The police chief at the time, Michel-Ange Gedeon, later went on radio to denounce the presence of the military hardware, saying that no new specialized unit inside the Haiti National Police had been created and that it was the first time he was seeing the new equipment.

Three months later, Gedeon’s forces arrested five Americans and two other foreign nationals claiming to be on “a government mission” after they were found with a cache of automatic rifles and pistols on the streets of Port-au-Prince.

The men didn’t specify which government had hired them. But at one point, they told officers that “their boss would call our boss.” One of the men arrested, Christopher Osman, was a former Navy SEAL.

It was later revealed that one of the men arrested had previously worked in Haiti as a private security contractor.

Facing charges of illegal arms possession and other crimes in Haiti, the group was swiftly taken out of the country with the help of the U.S. Embassy and the State Department, with the approval of Haiti’s justice minister.

At a news conference a few months later, Moise was publicly asked to address reports that he had hired private military contractors to beef up his security in the midst of escalating violent protests and demands for his resignation. Moise responded that they were there to conduct an evaluation of his security.

Moise had been ruling by decree since January 2020 when he issued an executive order in March declaring a state of emergency, allowing the Haitian government to contract with foreign entities if need be to help with the country’s rising insecurity. The move followed the death of five police officers in a botched anti-gang raid in a seaside slum of the capital, and fellow officers angrily taking to the streets to protest the killings.

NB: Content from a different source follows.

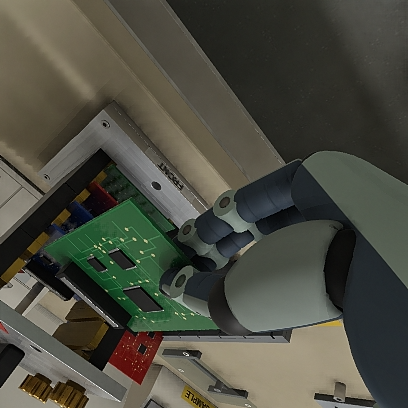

Now, retired Colombian soldiers are suspected of participating in the assassination of Moise. Of 28 people suspected of carrying out the killing, 26 of them are Colombian nationals and two are naturalized Americans of Haitian descent, Haiti’s interim police director Leon Charles told journalists late Thursday.

Colombian authorities on Thursday said at least two of the Colombians implicated in the Haitian president’s assassination are former members of the country’s army.

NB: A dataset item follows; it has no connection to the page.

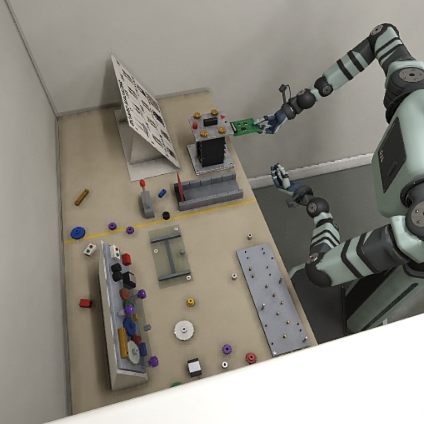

Colombia Defense Minister Diego Molano said the South American nation had received an official request from Interpol, the international police agency, for information about the Colombian suspects.

Molano said he had instructed Colombian police and the military to collaborate with Haitian authorities “in the face of the alleged participation of Colombians in that abominable act.”

He added Colombia had created a team of experts to help in the investigation.

The head of the Colombian Army also said that he had “received a clear order of the president of the republic Ivan Duque Marquez that we are willing to provide to the national police of Colombia all of the information regarding the events and where these two former members of the public force were involved, in this case the national army.”

On Friday, Duque announced that he was sending a team from Colombia to Haiti to assist authorities. The White House also announced that a team from the FBI and the Department of Homeland Security was on its way to Port-au-Prince to assist.

White House spokeswoman Jen Psaki announced that the Haitian government, currently being led by acting Prime Minister Claude Joseph, had asked for investigative help and security.

“We will be sending senior FBI and DHS officials to Port-au-Prince as soon as possible to assess the situation and how we may be able to assist,” she said.

Haiti Foreign Minister Bocchit Edmond said the government has asked the U.S. to freeze the U.S. assets of anyone who participated or planned the killing.

The use of private security forces in Haiti dates back to the mid to late 1990s when there was an explosive growth in domestic, Haitian-owned and operated private security companies, O’Neill said.

O’Neill said such forces have always been a concern for the U.N.

“A few were legitimate and fulfilled useful services, but many were not,” he said. “They in effect became private police forces, something we at the U.N. at the time worried a lot about because the government, with help from the U.N., was trying to create for the first time in Haitian history a professional police service that was not politicized or under anyone’s control.”